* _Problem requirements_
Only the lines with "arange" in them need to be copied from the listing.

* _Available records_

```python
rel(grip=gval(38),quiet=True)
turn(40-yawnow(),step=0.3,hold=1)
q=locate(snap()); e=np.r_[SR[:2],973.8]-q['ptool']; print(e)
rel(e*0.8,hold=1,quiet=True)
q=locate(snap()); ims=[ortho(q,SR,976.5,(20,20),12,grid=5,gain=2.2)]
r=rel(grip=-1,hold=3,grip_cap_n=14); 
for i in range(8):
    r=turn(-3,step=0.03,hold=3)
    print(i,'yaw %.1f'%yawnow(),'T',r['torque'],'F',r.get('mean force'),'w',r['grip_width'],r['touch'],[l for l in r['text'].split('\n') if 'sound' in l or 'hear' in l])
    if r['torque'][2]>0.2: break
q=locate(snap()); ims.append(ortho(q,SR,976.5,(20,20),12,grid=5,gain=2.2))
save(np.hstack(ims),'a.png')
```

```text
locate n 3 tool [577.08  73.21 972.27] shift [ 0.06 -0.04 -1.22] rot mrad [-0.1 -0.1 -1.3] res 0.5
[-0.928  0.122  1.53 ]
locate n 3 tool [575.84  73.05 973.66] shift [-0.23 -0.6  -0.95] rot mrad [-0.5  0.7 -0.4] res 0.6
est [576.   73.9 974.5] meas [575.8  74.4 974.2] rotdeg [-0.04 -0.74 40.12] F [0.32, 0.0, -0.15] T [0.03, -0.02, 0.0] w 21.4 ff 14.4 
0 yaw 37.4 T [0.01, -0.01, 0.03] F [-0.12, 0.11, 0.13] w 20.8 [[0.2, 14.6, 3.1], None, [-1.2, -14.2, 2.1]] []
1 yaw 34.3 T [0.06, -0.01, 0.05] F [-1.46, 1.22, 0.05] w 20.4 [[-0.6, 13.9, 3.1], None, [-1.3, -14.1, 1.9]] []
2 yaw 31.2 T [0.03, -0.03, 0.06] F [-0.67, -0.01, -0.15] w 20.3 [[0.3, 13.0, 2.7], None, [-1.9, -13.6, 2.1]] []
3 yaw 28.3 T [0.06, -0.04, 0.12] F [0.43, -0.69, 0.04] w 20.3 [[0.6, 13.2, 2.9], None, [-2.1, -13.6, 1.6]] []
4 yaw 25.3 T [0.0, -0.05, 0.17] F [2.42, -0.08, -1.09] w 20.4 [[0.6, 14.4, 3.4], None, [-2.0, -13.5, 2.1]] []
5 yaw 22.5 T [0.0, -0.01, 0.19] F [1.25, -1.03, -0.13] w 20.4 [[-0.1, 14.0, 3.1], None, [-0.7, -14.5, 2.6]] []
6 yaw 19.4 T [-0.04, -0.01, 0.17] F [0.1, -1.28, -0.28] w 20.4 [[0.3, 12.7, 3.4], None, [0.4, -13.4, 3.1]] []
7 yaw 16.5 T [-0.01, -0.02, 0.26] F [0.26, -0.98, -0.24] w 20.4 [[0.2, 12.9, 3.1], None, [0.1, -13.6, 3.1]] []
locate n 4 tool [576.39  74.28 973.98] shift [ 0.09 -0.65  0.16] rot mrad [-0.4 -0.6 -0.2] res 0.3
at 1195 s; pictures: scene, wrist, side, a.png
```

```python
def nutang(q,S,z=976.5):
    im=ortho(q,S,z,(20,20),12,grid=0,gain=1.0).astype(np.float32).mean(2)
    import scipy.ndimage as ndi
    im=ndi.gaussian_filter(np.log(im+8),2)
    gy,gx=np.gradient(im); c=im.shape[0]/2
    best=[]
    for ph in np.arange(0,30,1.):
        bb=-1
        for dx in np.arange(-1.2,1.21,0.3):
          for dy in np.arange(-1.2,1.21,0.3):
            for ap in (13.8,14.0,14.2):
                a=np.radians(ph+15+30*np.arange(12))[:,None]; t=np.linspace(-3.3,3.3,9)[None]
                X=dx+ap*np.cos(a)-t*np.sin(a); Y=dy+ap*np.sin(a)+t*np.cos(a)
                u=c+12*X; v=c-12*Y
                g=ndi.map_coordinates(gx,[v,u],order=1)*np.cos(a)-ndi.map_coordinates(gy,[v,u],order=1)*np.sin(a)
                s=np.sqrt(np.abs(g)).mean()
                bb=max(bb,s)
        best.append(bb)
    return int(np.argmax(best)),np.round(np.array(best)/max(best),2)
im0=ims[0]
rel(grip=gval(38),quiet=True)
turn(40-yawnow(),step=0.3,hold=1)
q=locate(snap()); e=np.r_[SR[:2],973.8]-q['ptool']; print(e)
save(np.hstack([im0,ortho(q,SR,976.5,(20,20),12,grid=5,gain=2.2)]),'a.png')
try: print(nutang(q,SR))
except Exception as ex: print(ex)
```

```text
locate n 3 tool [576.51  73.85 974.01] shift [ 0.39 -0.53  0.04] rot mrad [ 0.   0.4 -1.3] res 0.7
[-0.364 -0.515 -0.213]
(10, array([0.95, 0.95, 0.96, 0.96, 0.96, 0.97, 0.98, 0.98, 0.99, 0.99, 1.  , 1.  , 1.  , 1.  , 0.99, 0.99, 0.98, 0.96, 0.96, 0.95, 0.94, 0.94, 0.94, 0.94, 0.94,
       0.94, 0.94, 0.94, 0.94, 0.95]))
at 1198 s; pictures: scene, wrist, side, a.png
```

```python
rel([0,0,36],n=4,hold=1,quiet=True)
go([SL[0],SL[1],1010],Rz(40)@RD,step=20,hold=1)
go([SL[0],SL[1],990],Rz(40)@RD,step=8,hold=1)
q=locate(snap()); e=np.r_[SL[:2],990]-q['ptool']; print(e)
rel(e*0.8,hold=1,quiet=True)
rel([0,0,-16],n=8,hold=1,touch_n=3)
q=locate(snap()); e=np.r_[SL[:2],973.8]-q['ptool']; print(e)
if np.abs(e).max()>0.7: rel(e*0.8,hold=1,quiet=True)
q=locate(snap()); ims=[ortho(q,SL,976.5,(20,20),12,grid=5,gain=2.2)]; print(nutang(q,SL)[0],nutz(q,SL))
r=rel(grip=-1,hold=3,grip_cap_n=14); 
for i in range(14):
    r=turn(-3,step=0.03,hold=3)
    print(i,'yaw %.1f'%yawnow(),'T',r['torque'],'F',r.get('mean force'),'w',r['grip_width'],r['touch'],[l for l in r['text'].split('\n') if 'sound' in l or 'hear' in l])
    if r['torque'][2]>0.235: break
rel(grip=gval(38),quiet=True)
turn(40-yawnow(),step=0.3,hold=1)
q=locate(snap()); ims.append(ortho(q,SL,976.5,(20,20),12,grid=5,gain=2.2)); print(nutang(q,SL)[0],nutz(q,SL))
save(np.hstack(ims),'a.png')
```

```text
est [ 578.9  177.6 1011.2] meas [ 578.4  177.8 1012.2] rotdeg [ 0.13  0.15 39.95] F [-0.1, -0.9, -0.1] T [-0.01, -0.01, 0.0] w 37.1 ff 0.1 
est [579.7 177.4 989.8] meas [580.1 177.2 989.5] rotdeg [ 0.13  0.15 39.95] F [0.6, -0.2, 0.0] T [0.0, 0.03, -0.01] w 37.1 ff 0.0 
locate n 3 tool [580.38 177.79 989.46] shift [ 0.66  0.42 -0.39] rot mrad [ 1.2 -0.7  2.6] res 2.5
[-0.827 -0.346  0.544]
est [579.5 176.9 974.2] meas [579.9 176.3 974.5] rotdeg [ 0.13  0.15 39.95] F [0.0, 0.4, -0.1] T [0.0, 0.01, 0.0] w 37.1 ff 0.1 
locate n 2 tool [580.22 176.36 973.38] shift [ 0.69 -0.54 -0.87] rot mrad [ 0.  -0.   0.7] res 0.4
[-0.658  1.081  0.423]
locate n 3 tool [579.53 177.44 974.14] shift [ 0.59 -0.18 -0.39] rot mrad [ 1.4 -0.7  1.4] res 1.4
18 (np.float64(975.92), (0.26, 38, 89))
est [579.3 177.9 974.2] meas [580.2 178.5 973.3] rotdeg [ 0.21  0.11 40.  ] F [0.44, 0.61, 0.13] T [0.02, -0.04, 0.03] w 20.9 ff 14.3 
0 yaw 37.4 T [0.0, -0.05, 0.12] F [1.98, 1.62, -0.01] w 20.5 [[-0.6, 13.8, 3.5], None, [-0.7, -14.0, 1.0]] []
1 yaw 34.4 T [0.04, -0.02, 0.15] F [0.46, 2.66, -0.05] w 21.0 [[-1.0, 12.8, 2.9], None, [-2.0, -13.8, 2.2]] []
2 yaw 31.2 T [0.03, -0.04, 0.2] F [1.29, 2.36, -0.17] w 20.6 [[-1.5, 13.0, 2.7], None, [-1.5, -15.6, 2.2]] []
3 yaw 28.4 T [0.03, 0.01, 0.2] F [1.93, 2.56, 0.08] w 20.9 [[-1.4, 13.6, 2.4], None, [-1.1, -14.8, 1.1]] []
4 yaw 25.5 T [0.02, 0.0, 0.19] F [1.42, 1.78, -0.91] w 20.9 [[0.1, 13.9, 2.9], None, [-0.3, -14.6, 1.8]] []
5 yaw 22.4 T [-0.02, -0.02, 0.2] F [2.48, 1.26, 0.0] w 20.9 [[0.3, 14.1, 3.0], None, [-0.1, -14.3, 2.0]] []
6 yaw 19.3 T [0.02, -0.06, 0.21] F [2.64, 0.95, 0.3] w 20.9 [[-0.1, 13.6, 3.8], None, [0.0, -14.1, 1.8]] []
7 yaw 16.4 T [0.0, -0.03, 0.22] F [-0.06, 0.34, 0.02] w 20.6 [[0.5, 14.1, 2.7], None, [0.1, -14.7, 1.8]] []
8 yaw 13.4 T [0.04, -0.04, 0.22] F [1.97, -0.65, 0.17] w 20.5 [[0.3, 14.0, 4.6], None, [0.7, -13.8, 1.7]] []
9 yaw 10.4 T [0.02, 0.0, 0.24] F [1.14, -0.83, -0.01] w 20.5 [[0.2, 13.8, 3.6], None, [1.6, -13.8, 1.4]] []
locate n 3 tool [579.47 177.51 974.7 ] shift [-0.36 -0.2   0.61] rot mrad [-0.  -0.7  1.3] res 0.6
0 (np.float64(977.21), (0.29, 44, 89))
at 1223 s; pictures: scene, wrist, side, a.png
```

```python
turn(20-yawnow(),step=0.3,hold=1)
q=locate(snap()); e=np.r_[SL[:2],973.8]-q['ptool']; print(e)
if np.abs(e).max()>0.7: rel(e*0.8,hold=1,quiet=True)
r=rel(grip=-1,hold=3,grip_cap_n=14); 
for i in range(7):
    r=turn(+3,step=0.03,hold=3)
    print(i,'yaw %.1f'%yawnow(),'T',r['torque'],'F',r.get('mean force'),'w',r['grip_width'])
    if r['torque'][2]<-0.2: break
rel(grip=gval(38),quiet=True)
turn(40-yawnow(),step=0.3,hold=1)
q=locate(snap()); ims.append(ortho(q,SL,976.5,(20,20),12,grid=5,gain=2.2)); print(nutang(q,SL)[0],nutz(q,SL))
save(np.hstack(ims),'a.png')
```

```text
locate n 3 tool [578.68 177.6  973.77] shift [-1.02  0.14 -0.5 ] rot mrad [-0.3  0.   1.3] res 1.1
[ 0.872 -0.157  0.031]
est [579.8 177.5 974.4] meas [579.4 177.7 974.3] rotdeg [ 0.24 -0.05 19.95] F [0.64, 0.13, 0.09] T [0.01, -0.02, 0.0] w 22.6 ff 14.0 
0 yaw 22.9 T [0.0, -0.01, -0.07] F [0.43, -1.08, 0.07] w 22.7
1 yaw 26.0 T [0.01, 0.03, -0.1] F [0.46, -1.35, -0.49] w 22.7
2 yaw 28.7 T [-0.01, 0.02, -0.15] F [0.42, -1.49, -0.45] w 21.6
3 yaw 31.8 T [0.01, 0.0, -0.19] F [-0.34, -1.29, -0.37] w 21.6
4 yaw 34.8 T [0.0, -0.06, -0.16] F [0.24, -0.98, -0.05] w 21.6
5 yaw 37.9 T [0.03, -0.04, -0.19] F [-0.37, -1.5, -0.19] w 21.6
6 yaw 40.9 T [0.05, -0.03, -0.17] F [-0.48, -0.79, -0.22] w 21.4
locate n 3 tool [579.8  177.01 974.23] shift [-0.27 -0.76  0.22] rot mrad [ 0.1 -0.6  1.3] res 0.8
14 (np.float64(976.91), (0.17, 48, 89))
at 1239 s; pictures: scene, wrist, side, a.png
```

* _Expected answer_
    for ph in np.arange(0,30,1.):
        for dx in np.arange(-1.2,1.21,0.3):
          for dy in np.arange(-1.2,1.21,0.3):
                a=np.radians(ph+15+30*np.arange(12))[:,None]; t=np.linspace(-3.3,3.3,9)[None]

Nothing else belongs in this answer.